The timid preacher could just short-circuit the text right there, perhaps jumping into a bit of a discourse on why we should all remember to bring donations for the food bank, consider joining the parish hospital visitor team, donate our used winter gear to the Salvation Army thrift store, and maybe support the work of the local prison ministry. You’re bringing that box of mandarin oranges for Jesus, and though old Mr. Jones is getting really grumpy in the nursing home, when you go to see him you’re going to see the Lord. Not that any of these things are bad—Mr. Jones really does need someone to visit with him, and those boxes of oranges are appreciated by the folks at Agape Table… but compared to how Jesus is about to up the ante, they are a bit thin.

No timid preacher, Jesus continues his story by having the king turn to address the goats.

You that are accursed, depart from me into the eternal fire prepared for the devil and his angels; for I was hungry and you gave me no food, I was thirsty and you gave me nothing to drink, I was a stranger and you did not welcome me, naked and you did not give me clothing, sick and in prison and you did not visit me.’

But Lord, when did we fail you in that way? “Truly I tell you,” he answers them, “just as you did not do it to one of the least of these, you did not do it to me.” Well Lord, you could have at least told us that’s what you wanted…

For centuries biblical commentators have wrestled with questions about this text. Who exactly are “the nations” said to be gathered before the Son of Man, and what does Jesus mean by “the least of these who are members of my family,” translated by others as “the least significant of my brothers and sisters” (N.T. Wright), ore even as “someone overlooked or ignored” (Eugene Peterson)? The one thing, though, that is not disputed is the fact that in this story both the sheep and the goats are utterly surprised by the very idea that when you do these acts of compassion, they are done for Christ… and that if you neglect to do such things, you are neglecting Christ himself.

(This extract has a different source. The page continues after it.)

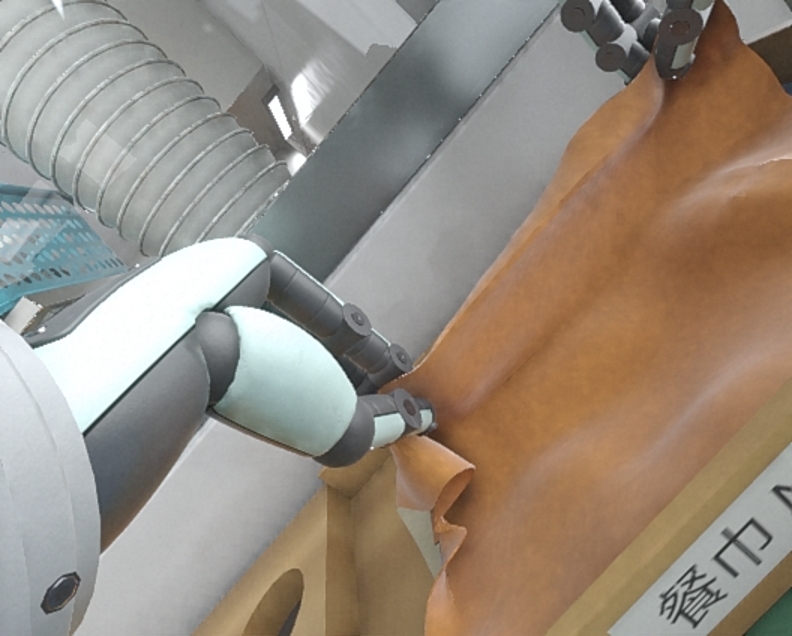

As presented by Matthew, this teaching is spoken privately to the disciples, who are then entrusted with the responsibility to retell it to those who will follow. In this sense, it is fair to say that Jesus does not want anyone to be surprised that the mandate to offer food and drink and hospitality and compassion is so very crucial to the life of the Christian disciple; a non-negotiable, in fact, which is both humbling and daunting for anyone prepared to honestly admit the “goatiness” that resides within all of us. On those days when I’m being most honest about my own self, it is hard not to see that I’m at least as much a goat as I am a sheep; that I am at least as inclined to pass by on the other side as I am to take the time to stop to lend a compassionate hand. Still, as a colleague of mine once observed, “Christians dare to say that there is only one lamb, and the goats got him. Yet in dying exhalations that one Lamb forgave all the goats.” I trust that, not as a way to get me off the hook, but rather as a part of my own ongoing and regular confession of my sins and fears and blindness.

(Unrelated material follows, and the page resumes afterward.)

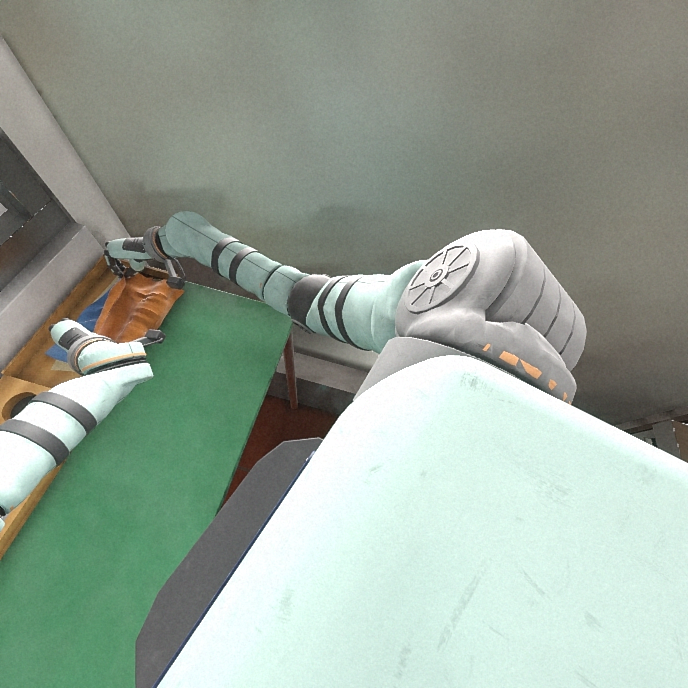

Yet we need to also hear this teaching as unveiling an extraordinary invitation, both to us as individuals and to us as church. As articulated by the theologian Dirk Lange,

Rather than considering themselves holders or keepers of the mystery of God (in their liturgy, in their works, in their piety), [the believing community] discover[s] that God is always already outside the circle they draw and the boundaries they create. Mission itself becomes redefined when we consider the move outwards as a move towards God! The community is sent out from the Lord’s Supper as body of Christ only to discover that the body of Christ is already waiting for the community in those suffering in the world.

“The community is sent out… only to discover that the body of Christ is already waiting… in those suffering in the world.” When you leave this place tonight and through this coming week, keep your heads up and your eyes open. He’s waiting.

One Response to The Matthaean Judgment

  1. Louise Jones says:

    You made me feel my “goatiness”. Time to ask God what to do about it. Thanks for giving me a nudge.